DEAR PET TALK: What kind of jobs and services do dogs do? Yania Rentas, Goodrich Academy, Fitchburg
DEAR YANIA: Canines have more jobs every year, it seems. A few weeks ago, we wrote about the services that dogs can do in the medical sphere (detecting chemicals from the human body; letting a diabetic person know their sugar levels are unstable, for example). Dogs can do delicate work with their noses, or demanding physical work, such as pulling a sled or cart.
Keifer, a Bernese mountain dog who works with owner Cap Corduan with Be PAWSitive Therapy Pets, comes from an ancient breed of canine designed to travel over snowy, mountainous terrain with supplies when the snow is too deep for horses.
Other sled dogs include huskies (of course!). Dogs that love to work in winter are fascinating. If you go north of the Arctic Circle, and visit the people of Lapland, you might get to see a Finnish Lapphund herding reindeer (which has to be very helpful to Santa Claus, since they only work outside the area one night a year).
Some dogs are used at golf courses and parks to chase Canada geese away — or to discourage them from nesting and befouling an area. Other dogs are definitely one of a kind.
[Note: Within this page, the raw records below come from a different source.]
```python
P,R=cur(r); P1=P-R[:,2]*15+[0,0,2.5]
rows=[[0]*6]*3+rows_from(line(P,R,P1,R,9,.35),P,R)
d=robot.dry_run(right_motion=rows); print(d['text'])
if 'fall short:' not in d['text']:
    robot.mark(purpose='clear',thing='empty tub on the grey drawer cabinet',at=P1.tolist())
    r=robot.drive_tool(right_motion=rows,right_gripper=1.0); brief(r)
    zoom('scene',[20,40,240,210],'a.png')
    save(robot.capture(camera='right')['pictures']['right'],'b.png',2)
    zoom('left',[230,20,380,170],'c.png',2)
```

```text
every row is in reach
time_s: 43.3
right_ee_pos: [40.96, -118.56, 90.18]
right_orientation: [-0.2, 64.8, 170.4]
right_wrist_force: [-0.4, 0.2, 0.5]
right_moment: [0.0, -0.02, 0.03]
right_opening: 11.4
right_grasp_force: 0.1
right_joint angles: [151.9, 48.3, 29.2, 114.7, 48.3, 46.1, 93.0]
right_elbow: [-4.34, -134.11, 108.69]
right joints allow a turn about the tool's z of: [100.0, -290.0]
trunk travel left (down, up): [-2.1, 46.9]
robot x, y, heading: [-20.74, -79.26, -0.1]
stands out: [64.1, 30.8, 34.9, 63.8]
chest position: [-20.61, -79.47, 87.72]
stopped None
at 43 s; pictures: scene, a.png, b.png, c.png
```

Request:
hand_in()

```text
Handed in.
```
For example Alex Schulze of Florida, director of the foundation 4Ocean, trained his two black labs to dive for lobsters. Yes, there is video footage of Lila and Maverick plunging elegantly into turquoise blue lobster and retrieving a spiny lobster (which don’t have the claws our northerly lobsters do). Labrador retrievers are bred to swim and fetch items, but Schulze says it took him two years to teach them, because they needed to learn how to make their back legs get them down to 15 feet!
But to get back to how much a dog’s nose “knows,” there is a variety, the Italian Lagotto Romagnolo, which have been trained to hunt truffles. Yes, pigs are traditionally used, but porkers would be happy eating all they find. For the Lagotti, a truffle is no big deal.